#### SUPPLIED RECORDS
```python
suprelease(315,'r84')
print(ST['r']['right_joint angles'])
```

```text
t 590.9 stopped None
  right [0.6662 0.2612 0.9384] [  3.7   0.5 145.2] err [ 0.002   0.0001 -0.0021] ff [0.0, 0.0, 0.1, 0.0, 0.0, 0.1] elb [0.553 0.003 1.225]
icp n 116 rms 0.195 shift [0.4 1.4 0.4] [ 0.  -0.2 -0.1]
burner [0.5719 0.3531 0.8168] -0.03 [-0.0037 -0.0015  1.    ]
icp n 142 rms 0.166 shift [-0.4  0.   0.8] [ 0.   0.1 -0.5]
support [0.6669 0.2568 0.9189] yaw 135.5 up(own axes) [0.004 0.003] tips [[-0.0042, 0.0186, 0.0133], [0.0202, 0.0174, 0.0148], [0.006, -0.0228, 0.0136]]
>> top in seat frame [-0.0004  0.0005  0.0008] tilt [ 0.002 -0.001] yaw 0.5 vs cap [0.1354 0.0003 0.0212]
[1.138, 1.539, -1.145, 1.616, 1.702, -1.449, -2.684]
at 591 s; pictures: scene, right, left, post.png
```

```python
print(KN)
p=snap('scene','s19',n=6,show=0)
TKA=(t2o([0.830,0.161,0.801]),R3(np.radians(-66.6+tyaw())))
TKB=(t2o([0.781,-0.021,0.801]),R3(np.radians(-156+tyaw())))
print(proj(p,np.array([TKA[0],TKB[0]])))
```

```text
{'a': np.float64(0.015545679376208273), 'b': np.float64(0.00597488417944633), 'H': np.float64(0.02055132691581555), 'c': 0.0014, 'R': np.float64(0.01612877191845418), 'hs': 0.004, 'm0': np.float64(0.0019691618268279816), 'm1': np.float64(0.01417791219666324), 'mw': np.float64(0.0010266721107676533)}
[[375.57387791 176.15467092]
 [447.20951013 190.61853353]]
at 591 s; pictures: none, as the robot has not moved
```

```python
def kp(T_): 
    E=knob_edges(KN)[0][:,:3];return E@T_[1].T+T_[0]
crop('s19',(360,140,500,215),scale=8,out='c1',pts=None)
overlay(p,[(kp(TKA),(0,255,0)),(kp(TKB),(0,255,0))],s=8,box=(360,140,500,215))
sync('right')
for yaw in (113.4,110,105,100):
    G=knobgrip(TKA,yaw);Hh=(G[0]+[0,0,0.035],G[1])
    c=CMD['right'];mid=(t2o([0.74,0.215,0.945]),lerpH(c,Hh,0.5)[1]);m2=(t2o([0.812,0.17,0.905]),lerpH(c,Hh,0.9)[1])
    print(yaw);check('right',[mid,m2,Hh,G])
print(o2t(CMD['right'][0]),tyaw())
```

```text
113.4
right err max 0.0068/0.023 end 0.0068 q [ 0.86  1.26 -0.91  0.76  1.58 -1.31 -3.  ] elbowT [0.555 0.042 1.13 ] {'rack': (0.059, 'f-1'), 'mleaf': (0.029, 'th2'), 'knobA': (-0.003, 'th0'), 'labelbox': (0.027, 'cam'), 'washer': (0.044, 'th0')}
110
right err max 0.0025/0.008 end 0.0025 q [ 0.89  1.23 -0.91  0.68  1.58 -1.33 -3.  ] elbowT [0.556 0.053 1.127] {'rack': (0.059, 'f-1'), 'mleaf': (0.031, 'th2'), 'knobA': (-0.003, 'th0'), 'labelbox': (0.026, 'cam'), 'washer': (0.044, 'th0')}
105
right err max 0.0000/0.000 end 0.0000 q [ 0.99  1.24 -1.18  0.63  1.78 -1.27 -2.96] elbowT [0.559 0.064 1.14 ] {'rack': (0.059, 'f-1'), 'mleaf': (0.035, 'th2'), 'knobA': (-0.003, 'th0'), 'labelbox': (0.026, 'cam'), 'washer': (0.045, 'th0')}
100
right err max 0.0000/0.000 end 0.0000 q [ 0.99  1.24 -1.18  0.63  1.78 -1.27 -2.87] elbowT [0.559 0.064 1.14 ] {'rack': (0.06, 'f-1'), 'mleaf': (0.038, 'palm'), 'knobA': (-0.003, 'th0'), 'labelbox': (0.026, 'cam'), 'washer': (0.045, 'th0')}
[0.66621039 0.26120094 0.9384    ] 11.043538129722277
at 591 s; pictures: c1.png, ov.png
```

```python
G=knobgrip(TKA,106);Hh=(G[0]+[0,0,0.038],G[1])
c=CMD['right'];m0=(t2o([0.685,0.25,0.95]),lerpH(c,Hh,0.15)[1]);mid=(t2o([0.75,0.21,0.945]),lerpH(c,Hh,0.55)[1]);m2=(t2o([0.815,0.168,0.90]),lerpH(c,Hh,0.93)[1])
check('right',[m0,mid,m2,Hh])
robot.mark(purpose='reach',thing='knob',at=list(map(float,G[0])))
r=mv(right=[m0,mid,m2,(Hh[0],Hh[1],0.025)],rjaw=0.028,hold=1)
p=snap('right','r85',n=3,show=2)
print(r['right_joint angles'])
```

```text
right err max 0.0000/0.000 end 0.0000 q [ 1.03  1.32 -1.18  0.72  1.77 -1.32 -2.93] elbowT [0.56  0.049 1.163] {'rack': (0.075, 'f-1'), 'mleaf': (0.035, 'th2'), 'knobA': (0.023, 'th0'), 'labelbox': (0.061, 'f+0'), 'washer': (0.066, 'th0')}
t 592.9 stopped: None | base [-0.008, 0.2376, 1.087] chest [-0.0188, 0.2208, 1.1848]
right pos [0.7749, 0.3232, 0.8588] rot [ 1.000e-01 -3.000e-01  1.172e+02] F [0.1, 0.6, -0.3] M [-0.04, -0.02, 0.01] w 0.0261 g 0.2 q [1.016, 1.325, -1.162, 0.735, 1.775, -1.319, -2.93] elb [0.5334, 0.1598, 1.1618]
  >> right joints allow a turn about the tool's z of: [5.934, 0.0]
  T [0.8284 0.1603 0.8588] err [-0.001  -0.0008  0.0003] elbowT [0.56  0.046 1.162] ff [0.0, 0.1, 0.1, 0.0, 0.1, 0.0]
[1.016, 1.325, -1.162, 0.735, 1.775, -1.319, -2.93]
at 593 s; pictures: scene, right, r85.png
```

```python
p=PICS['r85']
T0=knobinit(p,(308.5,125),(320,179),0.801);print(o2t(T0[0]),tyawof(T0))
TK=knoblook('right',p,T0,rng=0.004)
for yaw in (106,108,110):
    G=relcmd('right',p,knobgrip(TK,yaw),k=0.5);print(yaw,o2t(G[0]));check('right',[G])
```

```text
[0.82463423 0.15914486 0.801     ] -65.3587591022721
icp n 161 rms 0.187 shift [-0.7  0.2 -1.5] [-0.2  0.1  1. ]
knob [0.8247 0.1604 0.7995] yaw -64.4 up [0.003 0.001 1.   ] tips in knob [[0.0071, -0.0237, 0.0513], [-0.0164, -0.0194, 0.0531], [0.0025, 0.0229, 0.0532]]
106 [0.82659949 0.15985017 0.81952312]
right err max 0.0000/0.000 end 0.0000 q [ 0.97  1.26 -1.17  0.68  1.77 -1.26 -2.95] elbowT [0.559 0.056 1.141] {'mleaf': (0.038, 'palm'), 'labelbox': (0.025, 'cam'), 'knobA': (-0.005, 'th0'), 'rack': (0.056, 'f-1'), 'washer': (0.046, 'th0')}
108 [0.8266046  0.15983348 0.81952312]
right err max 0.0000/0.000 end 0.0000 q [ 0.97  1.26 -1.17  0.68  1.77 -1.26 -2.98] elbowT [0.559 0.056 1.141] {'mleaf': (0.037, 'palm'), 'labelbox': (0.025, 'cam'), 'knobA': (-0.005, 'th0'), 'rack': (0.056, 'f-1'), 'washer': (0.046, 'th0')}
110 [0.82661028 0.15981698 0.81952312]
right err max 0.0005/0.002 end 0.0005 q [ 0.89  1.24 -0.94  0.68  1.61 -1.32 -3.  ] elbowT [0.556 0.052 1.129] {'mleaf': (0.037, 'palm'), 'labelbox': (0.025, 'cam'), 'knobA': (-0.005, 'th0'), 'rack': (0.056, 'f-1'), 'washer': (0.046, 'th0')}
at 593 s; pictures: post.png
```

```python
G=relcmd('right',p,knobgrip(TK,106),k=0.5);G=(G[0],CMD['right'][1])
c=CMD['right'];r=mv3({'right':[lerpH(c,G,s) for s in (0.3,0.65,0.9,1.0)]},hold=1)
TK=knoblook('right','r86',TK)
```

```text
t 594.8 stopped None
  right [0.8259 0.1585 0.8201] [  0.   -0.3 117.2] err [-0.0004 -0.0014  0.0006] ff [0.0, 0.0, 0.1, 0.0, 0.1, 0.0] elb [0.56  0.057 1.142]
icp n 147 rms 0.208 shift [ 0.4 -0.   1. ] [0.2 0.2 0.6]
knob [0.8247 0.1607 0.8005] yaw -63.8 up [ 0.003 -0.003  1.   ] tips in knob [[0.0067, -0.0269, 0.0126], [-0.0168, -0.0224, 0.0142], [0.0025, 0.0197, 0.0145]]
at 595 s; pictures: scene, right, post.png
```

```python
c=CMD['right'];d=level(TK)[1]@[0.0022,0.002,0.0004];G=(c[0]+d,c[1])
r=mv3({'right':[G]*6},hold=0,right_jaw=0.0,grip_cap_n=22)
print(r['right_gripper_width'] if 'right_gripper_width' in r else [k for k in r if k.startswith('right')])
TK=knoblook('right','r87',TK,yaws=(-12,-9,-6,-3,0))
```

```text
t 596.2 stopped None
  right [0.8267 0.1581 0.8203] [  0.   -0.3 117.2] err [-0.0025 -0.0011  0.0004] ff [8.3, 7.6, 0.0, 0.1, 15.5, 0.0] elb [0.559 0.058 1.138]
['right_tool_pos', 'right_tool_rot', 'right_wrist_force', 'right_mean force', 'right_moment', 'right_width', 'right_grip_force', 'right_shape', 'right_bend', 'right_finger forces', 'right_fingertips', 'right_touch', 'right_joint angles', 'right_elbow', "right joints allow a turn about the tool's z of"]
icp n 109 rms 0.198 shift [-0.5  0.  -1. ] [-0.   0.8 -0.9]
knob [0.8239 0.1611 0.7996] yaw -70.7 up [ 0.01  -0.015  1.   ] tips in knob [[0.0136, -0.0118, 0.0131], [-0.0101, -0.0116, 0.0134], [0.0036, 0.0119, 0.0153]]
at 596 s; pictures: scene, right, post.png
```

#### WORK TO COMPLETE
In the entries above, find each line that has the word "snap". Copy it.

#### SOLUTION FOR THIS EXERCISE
p=snap('scene','s19',n=6,show=0)
p=snap('right','r85',n=3,show=2)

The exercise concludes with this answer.